The thing was beginning to get on Pel’s nerves. After considering it an affair that concerned Orgny and the countryside around, he had thought wrongly for a while that it was a mere domestic bitterness; now he realised that it did concern Orgny after all, but not in the way he’d first thought. It was deeper than that and he felt himself neck-deep in old hatreds and a bitterness that was suffocating. Having been only a boy during the war, he’d never realised the emotions it had engendered. Now it seemed to be welling up again, filling the valleys with fury.
It seemed to be time to go to the man who might really know the truth, and he rang the Baron de Mougy and arranged to meet him at the château at Ste Monique.
The Baron was much more formidable than his wife, a cold-eyed man almost two metres high, thin as a lathe with a frame that was still all muscle and sinew despite his age. Pel remembered he’d been a champion fencer, a dead shot and a ruthless and murderous Resistance leader, and decided he wouldn’t like to be Piot if he discovered the liaison with his wife.
‘Inspector Pel,’ he said. ‘Police Judiciaire.’
The Baron sniffed, as if he considered policemen a proletariat invention that couldn’t possibly have any connection with himself.
‘Wasn’t there a Pel who was police commissaire for Avignon in the Twenties,’ he said. ‘I’m sure I’ve heard of him.’
He was so condescending Pel disliked him at once. ‘There was a Pel who murdered his wife in Paris,’ he said flatly. ‘Felix-Albert Pel. Cut her up and burned the bits in the kitchen stove. It was at the time when Boulanger was trying to become President of the Republic. There were a lot of funny things happening in those days.’
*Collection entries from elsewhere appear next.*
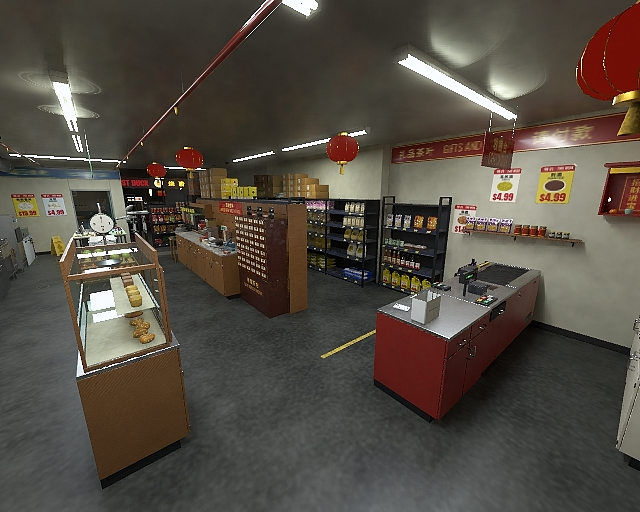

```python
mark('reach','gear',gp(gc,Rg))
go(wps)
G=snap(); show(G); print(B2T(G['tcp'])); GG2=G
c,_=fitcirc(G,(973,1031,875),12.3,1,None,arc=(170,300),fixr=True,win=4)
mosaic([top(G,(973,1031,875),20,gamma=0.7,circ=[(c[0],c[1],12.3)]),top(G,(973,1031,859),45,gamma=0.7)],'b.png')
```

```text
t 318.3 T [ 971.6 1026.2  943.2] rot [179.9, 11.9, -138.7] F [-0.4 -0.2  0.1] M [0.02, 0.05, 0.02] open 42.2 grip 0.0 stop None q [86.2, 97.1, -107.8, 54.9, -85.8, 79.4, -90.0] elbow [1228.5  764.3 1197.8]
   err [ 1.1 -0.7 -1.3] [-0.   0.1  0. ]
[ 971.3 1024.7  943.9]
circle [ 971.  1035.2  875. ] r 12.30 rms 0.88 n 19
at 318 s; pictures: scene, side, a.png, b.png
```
De Mougy gave him a quick look but he didn’t say anything and, with him effectively put in his place, Pel laid down the map of Bussy-la-Fontaine that Darcy had obtained from Dôle. ‘Have you seen this before, Monsieur le Baron?’ he asked.
The cold eyes glittered. ‘Of course.’ The words were clipped and sparse like the Baron. ‘Heutelet telephoned me.’
Pel’s eyebrows lifted. ‘About this?’ he said.
‘No. About something else. He said he’d explained about that.’
‘Yes,’ Pel agreed. ‘He did.’
‘Then why ask me?’
‘Merely as a check, Monsieur. What is it?’
The Baron frowned. ‘It’s a map we put out to confuse the Germans during the war.’
‘Did it confuse them?’
‘Often.’
‘Were you in the château here when they were in residence?’
‘Of course not.’
‘Where were you?’
‘In the woods.’
He wasn’t exactly forthcoming, Pel thought, and he was having to dig out the facts with a trowel.
‘Where, Monsieur?’ he asked.
‘At Illy.’
‘What about the Germans here?’
The Baron’s thin mouth moved. ‘We shot a few,’ he said.
‘What about when they looted your château?’
‘We shot a few more.’
Pel hesitated for a moment. ‘Did you ever recover any of the loot?’ he asked.
‘Just one silver plate.’
‘Where?’
‘It was found in a ditch near Bussy-la-Fontaine – Piot’s place.’
‘Does Piot know?’
‘I imagine so. Everybody else does. It was returned to my father.’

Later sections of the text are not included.